The ‘Me’ Approach to Eliminate Violence Against Women

Gender-based violence towards women and girls continues to be one of the most pervasive human rights violations in the world. Millions of women and girls are trafficked in modern-day slavery. Up to 70 percent of women in some countries face physical and/or sexual violence in their lifetime. One in three girls in developing countries are victims of child marriages. Some 140 million girls and women have suffered female genital mutilation*.

The Major Contributors and Impacts

Violence towards women and girls is fuelled by unfavorable social norms, narrow traditional narratives, gender inequality, gender-based discrimination, and stereotypical and/or harmful portrayals of gendered roles. It is one of the least prosecuted crimes. It disrupts the health, safety, productivity and overall well-being of women and girls on a long-term basis– impeding the realization of their rights and contribution to society at large. It also adversely affects communities, nations and societies endangering public well-being, peace and security, health and safety, education and law enforcement. 
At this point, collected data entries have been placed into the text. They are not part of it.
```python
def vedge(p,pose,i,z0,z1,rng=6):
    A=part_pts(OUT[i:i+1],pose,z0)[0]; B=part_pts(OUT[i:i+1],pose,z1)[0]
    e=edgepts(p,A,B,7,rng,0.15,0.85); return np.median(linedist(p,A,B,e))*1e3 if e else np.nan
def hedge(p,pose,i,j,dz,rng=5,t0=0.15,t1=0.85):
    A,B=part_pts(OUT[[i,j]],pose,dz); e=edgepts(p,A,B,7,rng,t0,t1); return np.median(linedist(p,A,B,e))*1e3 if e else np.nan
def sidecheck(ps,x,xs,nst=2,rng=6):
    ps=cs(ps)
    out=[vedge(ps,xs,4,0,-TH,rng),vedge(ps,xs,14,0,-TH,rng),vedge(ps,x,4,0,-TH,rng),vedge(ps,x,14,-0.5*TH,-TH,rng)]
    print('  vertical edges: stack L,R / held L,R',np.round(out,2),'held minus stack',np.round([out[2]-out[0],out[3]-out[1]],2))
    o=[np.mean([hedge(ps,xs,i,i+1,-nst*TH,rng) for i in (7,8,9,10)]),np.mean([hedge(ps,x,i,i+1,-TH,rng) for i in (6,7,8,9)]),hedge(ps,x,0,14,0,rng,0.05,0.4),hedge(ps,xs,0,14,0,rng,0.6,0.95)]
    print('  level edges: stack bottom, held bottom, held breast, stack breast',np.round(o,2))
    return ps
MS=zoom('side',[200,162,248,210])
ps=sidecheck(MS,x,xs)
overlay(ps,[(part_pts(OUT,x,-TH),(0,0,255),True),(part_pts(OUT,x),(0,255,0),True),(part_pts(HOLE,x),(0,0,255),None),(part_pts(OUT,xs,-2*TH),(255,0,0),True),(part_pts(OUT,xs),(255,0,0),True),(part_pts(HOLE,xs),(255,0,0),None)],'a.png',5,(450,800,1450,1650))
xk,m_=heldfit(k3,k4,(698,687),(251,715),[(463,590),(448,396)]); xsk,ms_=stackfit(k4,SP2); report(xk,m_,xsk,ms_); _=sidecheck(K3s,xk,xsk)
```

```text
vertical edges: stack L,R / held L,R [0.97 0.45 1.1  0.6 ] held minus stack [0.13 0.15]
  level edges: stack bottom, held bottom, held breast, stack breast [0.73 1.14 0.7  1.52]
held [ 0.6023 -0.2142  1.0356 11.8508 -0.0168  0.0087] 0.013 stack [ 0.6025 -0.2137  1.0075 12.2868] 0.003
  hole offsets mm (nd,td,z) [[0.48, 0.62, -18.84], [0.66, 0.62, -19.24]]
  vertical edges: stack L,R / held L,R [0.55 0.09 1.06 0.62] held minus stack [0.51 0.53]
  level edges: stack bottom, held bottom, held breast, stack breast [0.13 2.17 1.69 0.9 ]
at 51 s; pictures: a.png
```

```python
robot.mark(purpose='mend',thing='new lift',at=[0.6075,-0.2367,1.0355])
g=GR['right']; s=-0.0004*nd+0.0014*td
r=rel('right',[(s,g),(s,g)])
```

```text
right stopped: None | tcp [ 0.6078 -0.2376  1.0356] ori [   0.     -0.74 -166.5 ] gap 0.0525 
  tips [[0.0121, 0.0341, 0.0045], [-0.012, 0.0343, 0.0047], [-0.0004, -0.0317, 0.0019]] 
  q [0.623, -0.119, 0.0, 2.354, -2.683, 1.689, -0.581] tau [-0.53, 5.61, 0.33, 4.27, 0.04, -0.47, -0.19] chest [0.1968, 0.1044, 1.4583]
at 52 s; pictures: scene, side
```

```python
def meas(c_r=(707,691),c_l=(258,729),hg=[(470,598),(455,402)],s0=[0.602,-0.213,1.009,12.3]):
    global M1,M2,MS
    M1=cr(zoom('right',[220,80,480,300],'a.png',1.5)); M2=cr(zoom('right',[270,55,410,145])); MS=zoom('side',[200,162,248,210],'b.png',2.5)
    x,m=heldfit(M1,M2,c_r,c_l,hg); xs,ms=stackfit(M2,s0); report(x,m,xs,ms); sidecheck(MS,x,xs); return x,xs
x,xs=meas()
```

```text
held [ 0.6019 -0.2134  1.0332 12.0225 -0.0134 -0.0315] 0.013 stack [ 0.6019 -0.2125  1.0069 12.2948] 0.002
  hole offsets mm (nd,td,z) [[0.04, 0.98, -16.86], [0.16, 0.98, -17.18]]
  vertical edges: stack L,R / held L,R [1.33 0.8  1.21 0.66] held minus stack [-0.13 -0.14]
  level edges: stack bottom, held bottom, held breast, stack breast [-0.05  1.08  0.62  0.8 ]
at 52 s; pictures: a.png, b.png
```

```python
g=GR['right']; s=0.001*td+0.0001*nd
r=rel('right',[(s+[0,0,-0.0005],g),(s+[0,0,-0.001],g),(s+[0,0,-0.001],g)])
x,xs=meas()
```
Women and children affected by violence can suffer lifetime effects and pass on the repercussions from generation to generation. Children who have been subjected to violence are more likely to become victims or abusers themselves, according to studies.

Prevention and Response

Women and children have the right to live in a society free of violence, where their human rights are protected.  There are laws prohibiting violence against women in 160 nations now. However, enforcement is inadequate. To effectively respond to this violence, communities and societies must collaborate. community mobilization to prevent violence against women and girls is very important. As citizens, we all should work together on the ground to root out gender-based violence. Individual and collective efforts can make a huge difference in the following ways:

  • The best approach to eliminate it is to prevent it from happening in the first place by addressing the root causes of gender inequality and discrimination- “gender gap” .
  • Encourage educating and empowering the girl child and women to make them self-confident, stronger and economically independent.
  • Spread awareness to drive away practices that reinforce violence against women and girls through social media.
  • Through institutional and legislative reform, education, awareness-raising, and full participation of men and boys, we must establish a culture of equality between men and women.
  • Develop a holistic framework to prevent violence against women and girls; including by working systematically and consistently with male leaders and men and boys at all levels and by further strengthening women’s economic and political participation.
  • The primary perpetrators of gender-based violence are men. Hence, young boys should be taught how to respect and support women at a young age. They should be taught gender equality.
  • Clear guidelines and safety matrix should be easily accessible for a victim to report and seek legal and health care services, including counseling. 
  • Support survivors by helping them with employment or a means of livelihood.
  • School administrators and teachers play a pivotal role in the prevention of gender-based violence too. School-based prevention modules or programmes which engage male and female students, teachers, parents and the wider community to teach younger generations about gender equality and respectful relationships should be mandatorily introduced. 

It’s Possible

Gender-based violence can be stopped and prevented with the right interventions at the right time. We can make a systematic change by being aware and using available safety tools and matrix provided by our family and civic society. A systematic education to be able to identify abusive behaviour and victims to take actionable measures should be advocated. It is critical that we collectively invest in these measures for a societal transformation to allow women and girls to live a safe and respectful life, without any bias.